Sıkışınca değil yeri gelince okuyan kemalisttir. Dinine karışan ve inancını yargılayan denyolara en güzel cevabı veirir kendileri. Yine bir provokatif başlık ile karşı karşıyayız. (bkz: sabri bey napıyorsunuz?)
-Ne ararsın Tanrı ile aramda
-ne diyosun abi ? bişey aradığım yok.
-Rakı, şarap içiyorsam sana ne
-evet abi banane de içince böyle oluyosun
-Yoksa sana bir zararım; içerim
-latif. gel olm adam sıkıştı çıkaralım şunu şurdan. kafayı yedi.
-Esir iken mümkün müdür ibadet
-abi çıkaralım şurdan yaparsın ibadet.
acizlik , zavallılık içerisindeki kemalisttir. gerçi kemalistlerin şu 15 senede farklı bir modu yoktur.
bunun nedeni yüce imparatorice türkan saylan hazretleri(laikliğin koruyucusu , anayasa mahkemesinin mühürlerinin koruyucusu ve kollayıcısı , ışık onu kutsasın) nin müjdelerini verdiği , tüm inançlı postalcılara vaadedilmiş olan "türkiye nin aslı olma , ne isterse onun yapılması , istemediğinin yapılmaması , seçimle gelenlerin bir öneminin olmaması" dönemi çok kısa sürmüştür.

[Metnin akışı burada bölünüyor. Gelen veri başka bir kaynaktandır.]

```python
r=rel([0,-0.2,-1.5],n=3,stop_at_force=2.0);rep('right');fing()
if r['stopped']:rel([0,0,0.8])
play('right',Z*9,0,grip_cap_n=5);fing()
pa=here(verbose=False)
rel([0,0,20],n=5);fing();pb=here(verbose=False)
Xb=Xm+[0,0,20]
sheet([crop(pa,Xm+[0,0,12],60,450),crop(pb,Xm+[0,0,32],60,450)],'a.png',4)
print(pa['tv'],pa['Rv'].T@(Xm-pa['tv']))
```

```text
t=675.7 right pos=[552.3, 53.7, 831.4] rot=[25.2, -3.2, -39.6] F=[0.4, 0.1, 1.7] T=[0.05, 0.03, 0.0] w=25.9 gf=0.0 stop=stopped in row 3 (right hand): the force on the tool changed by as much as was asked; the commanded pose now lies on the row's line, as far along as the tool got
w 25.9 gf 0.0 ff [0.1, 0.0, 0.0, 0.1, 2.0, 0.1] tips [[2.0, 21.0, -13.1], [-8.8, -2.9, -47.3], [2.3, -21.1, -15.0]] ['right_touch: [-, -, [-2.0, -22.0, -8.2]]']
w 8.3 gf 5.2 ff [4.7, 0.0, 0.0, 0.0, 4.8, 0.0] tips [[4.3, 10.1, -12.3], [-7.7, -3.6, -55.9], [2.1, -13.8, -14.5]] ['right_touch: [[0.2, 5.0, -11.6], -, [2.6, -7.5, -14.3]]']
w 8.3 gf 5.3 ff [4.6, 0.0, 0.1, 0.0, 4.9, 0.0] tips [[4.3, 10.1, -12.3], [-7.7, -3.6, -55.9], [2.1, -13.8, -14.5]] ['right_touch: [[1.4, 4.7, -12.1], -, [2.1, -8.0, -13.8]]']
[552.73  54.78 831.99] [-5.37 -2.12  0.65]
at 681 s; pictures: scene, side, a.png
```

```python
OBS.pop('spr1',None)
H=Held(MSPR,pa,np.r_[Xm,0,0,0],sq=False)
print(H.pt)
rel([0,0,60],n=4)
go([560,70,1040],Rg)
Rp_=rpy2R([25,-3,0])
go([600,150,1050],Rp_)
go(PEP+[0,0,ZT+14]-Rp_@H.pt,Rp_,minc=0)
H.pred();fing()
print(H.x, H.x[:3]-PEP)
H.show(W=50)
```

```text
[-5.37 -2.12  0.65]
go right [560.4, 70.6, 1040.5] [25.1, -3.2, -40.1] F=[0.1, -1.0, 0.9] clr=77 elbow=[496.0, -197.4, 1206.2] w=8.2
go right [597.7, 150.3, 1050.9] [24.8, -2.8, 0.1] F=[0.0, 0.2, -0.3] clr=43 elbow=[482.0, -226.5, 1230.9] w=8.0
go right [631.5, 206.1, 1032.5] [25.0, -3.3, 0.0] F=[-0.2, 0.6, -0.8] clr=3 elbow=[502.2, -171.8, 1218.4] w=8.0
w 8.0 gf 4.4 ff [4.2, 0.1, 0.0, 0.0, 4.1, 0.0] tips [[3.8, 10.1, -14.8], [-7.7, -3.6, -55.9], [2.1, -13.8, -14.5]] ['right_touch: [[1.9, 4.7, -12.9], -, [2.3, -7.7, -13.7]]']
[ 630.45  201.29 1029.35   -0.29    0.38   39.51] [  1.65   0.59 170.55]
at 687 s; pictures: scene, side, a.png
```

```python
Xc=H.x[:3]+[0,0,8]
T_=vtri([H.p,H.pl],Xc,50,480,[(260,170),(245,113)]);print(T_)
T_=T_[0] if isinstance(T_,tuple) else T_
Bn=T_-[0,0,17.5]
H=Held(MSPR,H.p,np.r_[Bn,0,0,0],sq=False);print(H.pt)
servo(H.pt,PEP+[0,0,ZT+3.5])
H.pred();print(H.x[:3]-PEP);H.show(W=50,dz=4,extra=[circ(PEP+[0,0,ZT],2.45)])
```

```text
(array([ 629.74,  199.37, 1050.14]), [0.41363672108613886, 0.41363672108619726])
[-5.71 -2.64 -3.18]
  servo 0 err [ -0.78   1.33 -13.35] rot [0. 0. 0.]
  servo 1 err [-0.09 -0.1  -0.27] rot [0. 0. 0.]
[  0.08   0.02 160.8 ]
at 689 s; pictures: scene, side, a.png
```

sonrada "demokrasi" diye birşey güçlenmeye başlamıştır. hazımsızlık bundandır.
çünkü bilindiği üzere insanın anlatabildiği karşısındakinin anlayabildiği kadardır. adamlara anlatıyorsun, anlamıyorlar ki arkadaş. sen a diyorsun, o peki neden o zaman b diyor. b yi açıklıyorsun c diyor. o zaman c yi de anlatıyorsun; e peki a neden böyle diyor.
beyin dümdüz zaten. evrime inanmıyor ya bunlar, bildiğin evrimini tamamlamamış mahlukat. aklı sadece fitne fesada, habis habis işlere çalışıyor.
allah adını ağzına allah için değil ibnelik olsun diye alıyor.
şimdi bu kansızın kafasına sıksan, adam sayarlar hapis yatarsın. anasına sövsen, olmaz ayıp. e en güzel cevap verilmiş zamanında. mis gibi şiir var ortada.
şüphesiz ki o şiirde anlayanlar için büyük ibretler vardır.